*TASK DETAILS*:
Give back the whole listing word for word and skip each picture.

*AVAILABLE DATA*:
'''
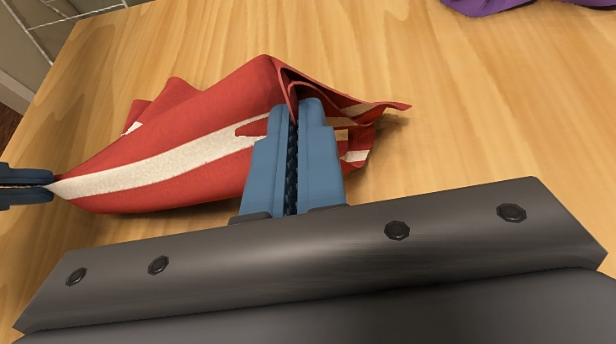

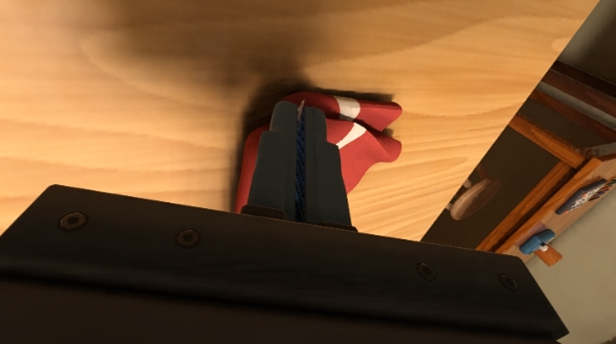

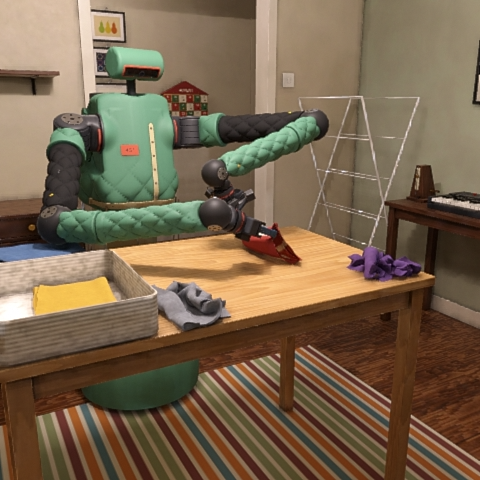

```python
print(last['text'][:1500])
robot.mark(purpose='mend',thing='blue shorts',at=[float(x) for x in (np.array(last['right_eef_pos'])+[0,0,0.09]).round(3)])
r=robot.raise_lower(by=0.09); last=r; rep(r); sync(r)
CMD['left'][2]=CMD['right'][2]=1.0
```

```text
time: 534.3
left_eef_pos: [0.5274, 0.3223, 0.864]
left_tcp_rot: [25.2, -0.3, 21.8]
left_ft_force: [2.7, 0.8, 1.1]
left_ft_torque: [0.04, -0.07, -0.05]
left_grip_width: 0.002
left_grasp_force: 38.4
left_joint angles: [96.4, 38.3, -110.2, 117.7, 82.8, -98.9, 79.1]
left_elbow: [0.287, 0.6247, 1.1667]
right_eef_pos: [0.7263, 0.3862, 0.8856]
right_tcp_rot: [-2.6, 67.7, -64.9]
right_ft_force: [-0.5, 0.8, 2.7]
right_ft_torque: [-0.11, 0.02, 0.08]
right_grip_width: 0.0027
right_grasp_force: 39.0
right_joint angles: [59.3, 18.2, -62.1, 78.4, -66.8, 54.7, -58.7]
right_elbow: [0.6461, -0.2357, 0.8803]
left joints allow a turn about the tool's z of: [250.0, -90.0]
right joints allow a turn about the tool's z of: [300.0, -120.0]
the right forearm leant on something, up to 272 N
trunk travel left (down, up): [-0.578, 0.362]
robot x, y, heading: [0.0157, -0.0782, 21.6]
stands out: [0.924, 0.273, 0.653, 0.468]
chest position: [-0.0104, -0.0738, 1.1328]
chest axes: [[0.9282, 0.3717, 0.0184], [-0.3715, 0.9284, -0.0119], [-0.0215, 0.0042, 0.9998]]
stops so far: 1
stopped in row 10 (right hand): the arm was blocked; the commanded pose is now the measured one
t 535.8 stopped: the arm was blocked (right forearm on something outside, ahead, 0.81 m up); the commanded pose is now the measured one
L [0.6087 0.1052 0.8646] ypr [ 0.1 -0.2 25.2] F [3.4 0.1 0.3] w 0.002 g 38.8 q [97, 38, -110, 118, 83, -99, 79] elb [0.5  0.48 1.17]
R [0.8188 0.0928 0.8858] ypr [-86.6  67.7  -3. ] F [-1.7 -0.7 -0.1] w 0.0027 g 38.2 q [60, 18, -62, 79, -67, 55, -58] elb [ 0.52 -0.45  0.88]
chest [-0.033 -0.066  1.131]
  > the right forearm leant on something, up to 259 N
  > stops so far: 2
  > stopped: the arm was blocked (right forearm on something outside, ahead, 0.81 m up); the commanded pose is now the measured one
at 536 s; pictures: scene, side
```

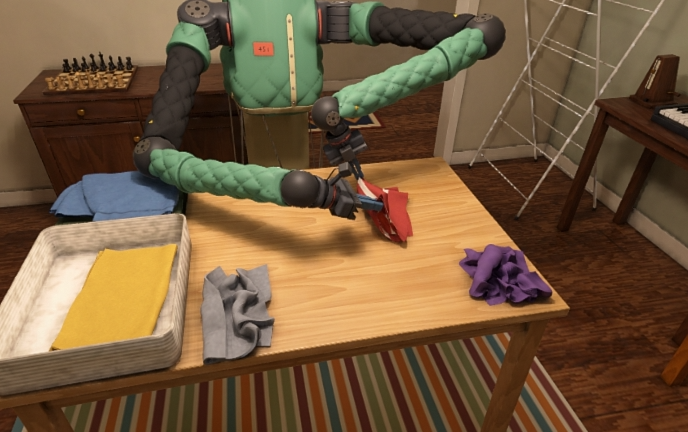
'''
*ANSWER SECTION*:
```python
print(last['text'][:1500])
robot.mark(purpose='mend',thing='blue shorts',at=[float(x) for x in (np.array(last['right_eef_pos'])+[0,0,0.09]).round(3)])
r=robot.raise_lower(by=0.09); last=r; rep(r); sync(r)
CMD['left'][2]=CMD['right'][2]=1.0
```

```text
time: 534.3
left_eef_pos: [0.5274, 0.3223, 0.864]
left_tcp_rot: [25.2, -0.3, 21.8]
left_ft_force: [2.7, 0.8, 1.1]
left_ft_torque: [0.04, -0.07, -0.05]
left_grip_width: 0.002
left_grasp_force: 38.4
left_joint angles: [96.4, 38.3, -110.2, 117.7, 82.8, -98.9, 79.1]
left_elbow: [0.287, 0.6247, 1.1667]
right_eef_pos: [0.7263, 0.3862, 0.8856]
right_tcp_rot: [-2.6, 67.7, -64.9]
right_ft_force: [-0.5, 0.8, 2.7]
right_ft_torque: [-0.11, 0.02, 0.08]
right_grip_width: 0.0027
right_grasp_force: 39.0
right_joint angles: [59.3, 18.2, -62.1, 78.4, -66.8, 54.7, -58.7]
right_elbow: [0.6461, -0.2357, 0.8803]
left joints allow a turn about the tool's z of: [250.0, -90.0]
right joints allow a turn about the tool's z of: [300.0, -120.0]
the right forearm leant on something, up to 272 N
trunk travel left (down, up): [-0.578, 0.362]
robot x, y, heading: [0.0157, -0.0782, 21.6]
stands out: [0.924, 0.273, 0.653, 0.468]
chest position: [-0.0104, -0.0738, 1.1328]
chest axes: [[0.9282, 0.3717, 0.0184], [-0.3715, 0.9284, -0.0119], [-0.0215, 0.0042, 0.9998]]
stops so far: 1
stopped in row 10 (right hand): the arm was blocked; the commanded pose is now the measured one
t 535.8 stopped: the arm was blocked (right forearm on something outside, ahead, 0.81 m up); the commanded pose is now the measured one
L [0.6087 0.1052 0.8646] ypr [ 0.1 -0.2 25.2] F [3.4 0.1 0.3] w 0.002 g 38.8 q [97, 38, -110, 118, 83, -99, 79] elb [0.5  0.48 1.17]
R [0.8188 0.0928 0.8858] ypr [-86.6  67.7  -3. ] F [-1.7 -0.7 -0.1] w 0.0027 g 38.2 q [60, 18, -62, 79, -67, 55, -58] elb [ 0.52 -0.45  0.88]
chest [-0.033 -0.066  1.131]
  > the right forearm leant on something, up to 259 N
  > stops so far: 2
  > stopped: the arm was blocked (right forearm on something outside, ahead, 0.81 m up); the commanded pose is now the measured one
at 536 s; pictures: scene, side
```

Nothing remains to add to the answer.